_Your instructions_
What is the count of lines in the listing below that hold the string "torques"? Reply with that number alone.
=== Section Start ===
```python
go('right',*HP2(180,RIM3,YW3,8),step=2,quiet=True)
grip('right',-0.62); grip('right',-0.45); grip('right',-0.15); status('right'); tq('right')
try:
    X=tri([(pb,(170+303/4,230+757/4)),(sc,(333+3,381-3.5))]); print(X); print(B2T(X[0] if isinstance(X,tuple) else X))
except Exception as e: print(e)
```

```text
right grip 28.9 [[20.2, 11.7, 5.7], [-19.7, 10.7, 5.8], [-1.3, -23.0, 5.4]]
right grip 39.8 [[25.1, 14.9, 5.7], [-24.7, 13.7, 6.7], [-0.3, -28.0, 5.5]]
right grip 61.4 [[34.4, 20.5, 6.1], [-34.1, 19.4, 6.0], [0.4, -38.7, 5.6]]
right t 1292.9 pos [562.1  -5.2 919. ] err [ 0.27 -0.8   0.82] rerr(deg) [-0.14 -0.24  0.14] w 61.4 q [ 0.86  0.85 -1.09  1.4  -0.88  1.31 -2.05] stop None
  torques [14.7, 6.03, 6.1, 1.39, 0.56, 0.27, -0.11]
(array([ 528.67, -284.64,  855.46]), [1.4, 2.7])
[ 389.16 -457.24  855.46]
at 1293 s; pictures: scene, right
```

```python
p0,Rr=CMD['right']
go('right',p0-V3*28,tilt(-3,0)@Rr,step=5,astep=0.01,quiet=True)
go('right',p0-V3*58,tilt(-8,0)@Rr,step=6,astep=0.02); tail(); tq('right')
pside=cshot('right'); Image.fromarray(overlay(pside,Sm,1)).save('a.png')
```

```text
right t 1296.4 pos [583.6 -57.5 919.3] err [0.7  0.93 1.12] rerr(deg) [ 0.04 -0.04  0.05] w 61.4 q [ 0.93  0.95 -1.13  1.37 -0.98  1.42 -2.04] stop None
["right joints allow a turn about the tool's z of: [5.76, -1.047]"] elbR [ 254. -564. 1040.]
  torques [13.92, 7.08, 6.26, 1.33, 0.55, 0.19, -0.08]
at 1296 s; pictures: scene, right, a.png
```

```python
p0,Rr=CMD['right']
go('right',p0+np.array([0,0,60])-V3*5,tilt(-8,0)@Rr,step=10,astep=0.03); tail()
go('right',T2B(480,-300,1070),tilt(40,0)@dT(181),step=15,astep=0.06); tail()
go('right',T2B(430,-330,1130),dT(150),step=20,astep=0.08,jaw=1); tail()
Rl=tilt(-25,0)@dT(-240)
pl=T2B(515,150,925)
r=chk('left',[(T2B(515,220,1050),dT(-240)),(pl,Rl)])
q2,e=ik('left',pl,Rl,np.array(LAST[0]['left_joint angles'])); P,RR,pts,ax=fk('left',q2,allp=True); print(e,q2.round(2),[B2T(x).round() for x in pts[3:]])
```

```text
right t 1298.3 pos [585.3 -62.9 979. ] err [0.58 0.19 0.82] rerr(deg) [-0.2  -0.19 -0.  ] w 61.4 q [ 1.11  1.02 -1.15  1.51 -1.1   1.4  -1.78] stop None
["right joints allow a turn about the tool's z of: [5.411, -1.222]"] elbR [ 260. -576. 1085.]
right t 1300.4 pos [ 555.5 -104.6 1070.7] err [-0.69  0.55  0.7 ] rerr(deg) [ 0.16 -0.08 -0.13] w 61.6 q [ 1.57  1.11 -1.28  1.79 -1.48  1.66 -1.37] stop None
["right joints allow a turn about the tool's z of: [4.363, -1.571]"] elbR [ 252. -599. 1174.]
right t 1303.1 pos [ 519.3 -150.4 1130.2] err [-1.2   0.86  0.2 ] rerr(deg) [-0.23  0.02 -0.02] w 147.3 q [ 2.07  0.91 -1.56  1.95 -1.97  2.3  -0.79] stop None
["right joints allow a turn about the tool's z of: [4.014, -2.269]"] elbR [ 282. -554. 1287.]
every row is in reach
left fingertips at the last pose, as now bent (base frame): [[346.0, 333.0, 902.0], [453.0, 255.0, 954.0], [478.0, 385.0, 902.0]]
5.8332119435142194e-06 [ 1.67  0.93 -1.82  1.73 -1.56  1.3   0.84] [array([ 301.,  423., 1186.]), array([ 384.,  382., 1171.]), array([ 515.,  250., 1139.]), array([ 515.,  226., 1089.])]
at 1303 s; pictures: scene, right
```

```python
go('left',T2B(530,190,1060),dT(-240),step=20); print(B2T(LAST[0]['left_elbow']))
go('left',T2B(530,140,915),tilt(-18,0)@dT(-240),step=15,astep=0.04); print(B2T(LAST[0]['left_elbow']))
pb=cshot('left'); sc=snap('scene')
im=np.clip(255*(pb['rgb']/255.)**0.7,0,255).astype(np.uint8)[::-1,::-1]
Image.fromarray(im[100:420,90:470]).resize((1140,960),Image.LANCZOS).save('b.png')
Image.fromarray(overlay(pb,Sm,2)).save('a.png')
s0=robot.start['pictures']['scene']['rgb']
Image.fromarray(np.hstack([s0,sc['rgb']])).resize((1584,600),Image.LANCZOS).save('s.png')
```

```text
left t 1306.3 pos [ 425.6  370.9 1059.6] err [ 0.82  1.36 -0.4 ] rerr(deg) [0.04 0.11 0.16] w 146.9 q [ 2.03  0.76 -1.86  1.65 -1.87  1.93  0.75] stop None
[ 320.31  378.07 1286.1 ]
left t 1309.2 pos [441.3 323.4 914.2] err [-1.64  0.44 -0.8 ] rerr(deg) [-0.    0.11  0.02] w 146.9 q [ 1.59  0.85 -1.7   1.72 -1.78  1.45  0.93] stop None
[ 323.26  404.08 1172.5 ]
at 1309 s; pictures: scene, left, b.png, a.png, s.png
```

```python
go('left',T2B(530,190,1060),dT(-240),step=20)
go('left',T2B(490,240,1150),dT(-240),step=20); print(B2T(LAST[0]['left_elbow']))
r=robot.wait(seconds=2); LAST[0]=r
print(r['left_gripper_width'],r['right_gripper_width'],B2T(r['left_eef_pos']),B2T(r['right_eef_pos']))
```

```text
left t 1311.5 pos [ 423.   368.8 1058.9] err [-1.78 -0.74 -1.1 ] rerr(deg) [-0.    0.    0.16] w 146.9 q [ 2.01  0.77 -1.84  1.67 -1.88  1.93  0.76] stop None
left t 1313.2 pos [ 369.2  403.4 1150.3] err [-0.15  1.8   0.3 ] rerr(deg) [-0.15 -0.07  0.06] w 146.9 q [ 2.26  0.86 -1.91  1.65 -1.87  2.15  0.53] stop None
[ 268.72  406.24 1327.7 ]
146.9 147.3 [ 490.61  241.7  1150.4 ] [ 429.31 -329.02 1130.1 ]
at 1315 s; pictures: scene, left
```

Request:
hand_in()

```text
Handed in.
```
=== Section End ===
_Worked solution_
2